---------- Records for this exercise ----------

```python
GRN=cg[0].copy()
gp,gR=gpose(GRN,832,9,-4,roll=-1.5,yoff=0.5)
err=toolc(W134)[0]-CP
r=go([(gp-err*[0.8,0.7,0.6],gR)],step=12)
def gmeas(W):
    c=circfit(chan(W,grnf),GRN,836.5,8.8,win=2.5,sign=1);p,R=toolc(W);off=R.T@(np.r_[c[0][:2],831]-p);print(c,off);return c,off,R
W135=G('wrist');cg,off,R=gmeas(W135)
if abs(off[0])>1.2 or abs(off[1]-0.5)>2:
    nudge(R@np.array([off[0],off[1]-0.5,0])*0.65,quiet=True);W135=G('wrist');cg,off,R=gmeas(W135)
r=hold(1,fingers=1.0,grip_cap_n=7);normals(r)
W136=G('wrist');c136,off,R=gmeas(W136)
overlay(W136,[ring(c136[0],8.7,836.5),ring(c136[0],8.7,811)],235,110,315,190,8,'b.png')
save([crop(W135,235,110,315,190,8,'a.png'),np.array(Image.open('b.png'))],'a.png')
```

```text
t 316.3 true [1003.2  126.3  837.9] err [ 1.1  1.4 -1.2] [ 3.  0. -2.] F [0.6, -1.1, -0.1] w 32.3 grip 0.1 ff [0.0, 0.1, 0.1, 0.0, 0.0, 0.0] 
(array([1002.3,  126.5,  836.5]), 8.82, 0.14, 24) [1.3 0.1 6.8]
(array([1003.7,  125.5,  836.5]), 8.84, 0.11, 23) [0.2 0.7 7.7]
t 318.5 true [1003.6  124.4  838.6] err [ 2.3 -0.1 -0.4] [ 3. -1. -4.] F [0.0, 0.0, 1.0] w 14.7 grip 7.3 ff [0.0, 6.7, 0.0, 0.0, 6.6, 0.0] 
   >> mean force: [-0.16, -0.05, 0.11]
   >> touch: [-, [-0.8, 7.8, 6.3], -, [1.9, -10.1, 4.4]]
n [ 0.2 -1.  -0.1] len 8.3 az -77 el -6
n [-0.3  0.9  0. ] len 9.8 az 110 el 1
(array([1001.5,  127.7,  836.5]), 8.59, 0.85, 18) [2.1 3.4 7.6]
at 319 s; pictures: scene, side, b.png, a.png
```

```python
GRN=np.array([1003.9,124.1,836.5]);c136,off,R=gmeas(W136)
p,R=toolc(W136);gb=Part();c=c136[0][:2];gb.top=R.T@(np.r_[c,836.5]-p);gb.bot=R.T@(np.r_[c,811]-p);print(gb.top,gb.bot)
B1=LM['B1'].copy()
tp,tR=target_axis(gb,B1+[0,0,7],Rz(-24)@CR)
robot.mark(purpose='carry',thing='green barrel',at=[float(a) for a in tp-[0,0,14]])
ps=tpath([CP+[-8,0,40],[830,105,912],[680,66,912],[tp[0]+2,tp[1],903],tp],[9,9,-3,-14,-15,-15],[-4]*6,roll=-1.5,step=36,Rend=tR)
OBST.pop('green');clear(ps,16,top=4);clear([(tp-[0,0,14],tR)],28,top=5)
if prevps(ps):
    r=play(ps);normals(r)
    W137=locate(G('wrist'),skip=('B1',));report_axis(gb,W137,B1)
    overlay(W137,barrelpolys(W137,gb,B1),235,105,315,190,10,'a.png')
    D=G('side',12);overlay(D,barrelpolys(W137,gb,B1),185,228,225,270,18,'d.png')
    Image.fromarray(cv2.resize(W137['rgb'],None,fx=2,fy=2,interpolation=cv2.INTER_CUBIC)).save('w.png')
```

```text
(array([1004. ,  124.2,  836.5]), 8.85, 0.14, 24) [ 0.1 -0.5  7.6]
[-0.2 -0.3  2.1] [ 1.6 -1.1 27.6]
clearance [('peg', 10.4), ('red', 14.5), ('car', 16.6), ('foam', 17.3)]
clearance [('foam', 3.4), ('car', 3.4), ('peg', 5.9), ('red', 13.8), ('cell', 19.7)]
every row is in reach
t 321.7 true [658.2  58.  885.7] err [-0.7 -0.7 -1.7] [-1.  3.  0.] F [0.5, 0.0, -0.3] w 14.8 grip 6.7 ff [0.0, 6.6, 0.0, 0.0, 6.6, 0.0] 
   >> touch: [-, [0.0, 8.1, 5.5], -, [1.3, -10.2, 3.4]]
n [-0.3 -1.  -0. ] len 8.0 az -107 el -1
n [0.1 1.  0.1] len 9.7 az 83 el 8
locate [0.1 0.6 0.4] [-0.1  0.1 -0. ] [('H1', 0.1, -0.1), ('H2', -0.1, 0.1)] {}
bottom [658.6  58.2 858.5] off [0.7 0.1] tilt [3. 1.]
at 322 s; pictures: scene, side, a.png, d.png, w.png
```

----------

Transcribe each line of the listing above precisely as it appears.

```python
GRN=cg[0].copy()
gp,gR=gpose(GRN,832,9,-4,roll=-1.5,yoff=0.5)
err=toolc(W134)[0]-CP
r=go([(gp-err*[0.8,0.7,0.6],gR)],step=12)
def gmeas(W):
    c=circfit(chan(W,grnf),GRN,836.5,8.8,win=2.5,sign=1);p,R=toolc(W);off=R.T@(np.r_[c[0][:2],831]-p);print(c,off);return c,off,R
W135=G('wrist');cg,off,R=gmeas(W135)
if abs(off[0])>1.2 or abs(off[1]-0.5)>2:
    nudge(R@np.array([off[0],off[1]-0.5,0])*0.65,quiet=True);W135=G('wrist');cg,off,R=gmeas(W135)
r=hold(1,fingers=1.0,grip_cap_n=7);normals(r)
W136=G('wrist');c136,off,R=gmeas(W136)
overlay(W136,[ring(c136[0],8.7,836.5),ring(c136[0],8.7,811)],235,110,315,190,8,'b.png')
save([crop(W135,235,110,315,190,8,'a.png'),np.array(Image.open('b.png'))],'a.png')
```

```text
t 316.3 true [1003.2  126.3  837.9] err [ 1.1  1.4 -1.2] [ 3.  0. -2.] F [0.6, -1.1, -0.1] w 32.3 grip 0.1 ff [0.0, 0.1, 0.1, 0.0, 0.0, 0.0] 
(array([1002.3,  126.5,  836.5]), 8.82, 0.14, 24) [1.3 0.1 6.8]
(array([1003.7,  125.5,  836.5]), 8.84, 0.11, 23) [0.2 0.7 7.7]
t 318.5 true [1003.6  124.4  838.6] err [ 2.3 -0.1 -0.4] [ 3. -1. -4.] F [0.0, 0.0, 1.0] w 14.7 grip 7.3 ff [0.0, 6.7, 0.0, 0.0, 6.6, 0.0] 
   >> mean force: [-0.16, -0.05, 0.11]
   >> touch: [-, [-0.8, 7.8, 6.3], -, [1.9, -10.1, 4.4]]
n [ 0.2 -1.  -0.1] len 8.3 az -77 el -6
n [-0.3  0.9  0. ] len 9.8 az 110 el 1
(array([1001.5,  127.7,  836.5]), 8.59, 0.85, 18) [2.1 3.4 7.6]
at 319 s; pictures: scene, side, b.png, a.png
```

```python
GRN=np.array([1003.9,124.1,836.5]);c136,off,R=gmeas(W136)
p,R=toolc(W136);gb=Part();c=c136[0][:2];gb.top=R.T@(np.r_[c,836.5]-p);gb.bot=R.T@(np.r_[c,811]-p);print(gb.top,gb.bot)
B1=LM['B1'].copy()
tp,tR=target_axis(gb,B1+[0,0,7],Rz(-24)@CR)
robot.mark(purpose='carry',thing='green barrel',at=[float(a) for a in tp-[0,0,14]])
ps=tpath([CP+[-8,0,40],[830,105,912],[680,66,912],[tp[0]+2,tp[1],903],tp],[9,9,-3,-14,-15,-15],[-4]*6,roll=-1.5,step=36,Rend=tR)
OBST.pop('green');clear(ps,16,top=4);clear([(tp-[0,0,14],tR)],28,top=5)
if prevps(ps):
    r=play(ps);normals(r)
    W137=locate(G('wrist'),skip=('B1',));report_axis(gb,W137,B1)
    overlay(W137,barrelpolys(W137,gb,B1),235,105,315,190,10,'a.png')
    D=G('side',12);overlay(D,barrelpolys(W137,gb,B1),185,228,225,270,18,'d.png')
    Image.fromarray(cv2.resize(W137['rgb'],None,fx=2,fy=2,interpolation=cv2.INTER_CUBIC)).save('w.png')
```

```text
(array([1004. ,  124.2,  836.5]), 8.85, 0.14, 24) [ 0.1 -0.5  7.6]
[-0.2 -0.3  2.1] [ 1.6 -1.1 27.6]
clearance [('peg', 10.4), ('red', 14.5), ('car', 16.6), ('foam', 17.3)]
clearance [('foam', 3.4), ('car', 3.4), ('peg', 5.9), ('red', 13.8), ('cell', 19.7)]
every row is in reach
t 321.7 true [658.2  58.  885.7] err [-0.7 -0.7 -1.7] [-1.  3.  0.] F [0.5, 0.0, -0.3] w 14.8 grip 6.7 ff [0.0, 6.6, 0.0, 0.0, 6.6, 0.0] 
   >> touch: [-, [0.0, 8.1, 5.5], -, [1.3, -10.2, 3.4]]
n [-0.3 -1.  -0. ] len 8.0 az -107 el -1
n [0.1 1.  0.1] len 9.7 az 83 el 8
locate [0.1 0.6 0.4] [-0.1  0.1 -0. ] [('H1', 0.1, -0.1), ('H2', -0.1, 0.1)] {}
bottom [658.6  58.2 858.5] off [0.7 0.1] tilt [3. 1.]
at 322 s; pictures: scene, side, a.png, d.png, w.png
```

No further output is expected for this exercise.